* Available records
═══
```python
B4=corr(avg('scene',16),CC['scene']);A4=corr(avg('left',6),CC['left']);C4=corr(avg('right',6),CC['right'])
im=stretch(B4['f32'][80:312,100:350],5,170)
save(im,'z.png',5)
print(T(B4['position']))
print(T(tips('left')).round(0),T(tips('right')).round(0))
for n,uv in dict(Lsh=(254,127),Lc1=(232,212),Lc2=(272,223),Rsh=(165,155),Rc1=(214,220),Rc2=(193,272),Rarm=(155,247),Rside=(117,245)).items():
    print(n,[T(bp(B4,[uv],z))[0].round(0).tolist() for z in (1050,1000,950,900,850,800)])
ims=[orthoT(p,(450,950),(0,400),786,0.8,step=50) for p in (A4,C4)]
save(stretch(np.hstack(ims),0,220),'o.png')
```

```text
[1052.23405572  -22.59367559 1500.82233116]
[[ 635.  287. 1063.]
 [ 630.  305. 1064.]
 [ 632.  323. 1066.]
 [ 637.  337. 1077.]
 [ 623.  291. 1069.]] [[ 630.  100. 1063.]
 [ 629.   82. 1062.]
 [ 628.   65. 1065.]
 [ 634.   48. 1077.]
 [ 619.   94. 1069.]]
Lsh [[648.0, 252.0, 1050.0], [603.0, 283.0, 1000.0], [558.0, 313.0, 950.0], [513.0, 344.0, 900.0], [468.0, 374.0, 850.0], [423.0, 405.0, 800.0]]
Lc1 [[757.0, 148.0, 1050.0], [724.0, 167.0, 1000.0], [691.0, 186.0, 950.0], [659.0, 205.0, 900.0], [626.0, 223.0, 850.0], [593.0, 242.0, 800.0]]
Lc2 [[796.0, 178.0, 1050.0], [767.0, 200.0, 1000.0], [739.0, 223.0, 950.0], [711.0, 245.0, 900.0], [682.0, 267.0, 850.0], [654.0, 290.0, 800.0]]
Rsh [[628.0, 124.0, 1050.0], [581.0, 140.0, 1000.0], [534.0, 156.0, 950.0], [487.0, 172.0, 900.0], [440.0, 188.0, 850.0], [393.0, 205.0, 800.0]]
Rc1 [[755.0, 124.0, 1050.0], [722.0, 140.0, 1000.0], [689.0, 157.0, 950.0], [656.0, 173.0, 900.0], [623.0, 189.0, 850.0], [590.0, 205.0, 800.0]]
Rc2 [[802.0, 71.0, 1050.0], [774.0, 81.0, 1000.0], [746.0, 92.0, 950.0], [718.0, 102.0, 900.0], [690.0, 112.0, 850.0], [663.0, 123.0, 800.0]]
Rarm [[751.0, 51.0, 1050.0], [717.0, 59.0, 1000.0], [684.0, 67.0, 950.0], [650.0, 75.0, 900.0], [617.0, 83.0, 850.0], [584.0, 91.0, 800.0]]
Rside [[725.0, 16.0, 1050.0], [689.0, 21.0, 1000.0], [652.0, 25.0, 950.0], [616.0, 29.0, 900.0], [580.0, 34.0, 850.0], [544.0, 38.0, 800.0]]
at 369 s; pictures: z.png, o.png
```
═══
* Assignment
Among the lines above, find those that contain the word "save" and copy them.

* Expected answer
save(im,'z.png',5)
save(stretch(np.hstack(ims),0,220),'o.png')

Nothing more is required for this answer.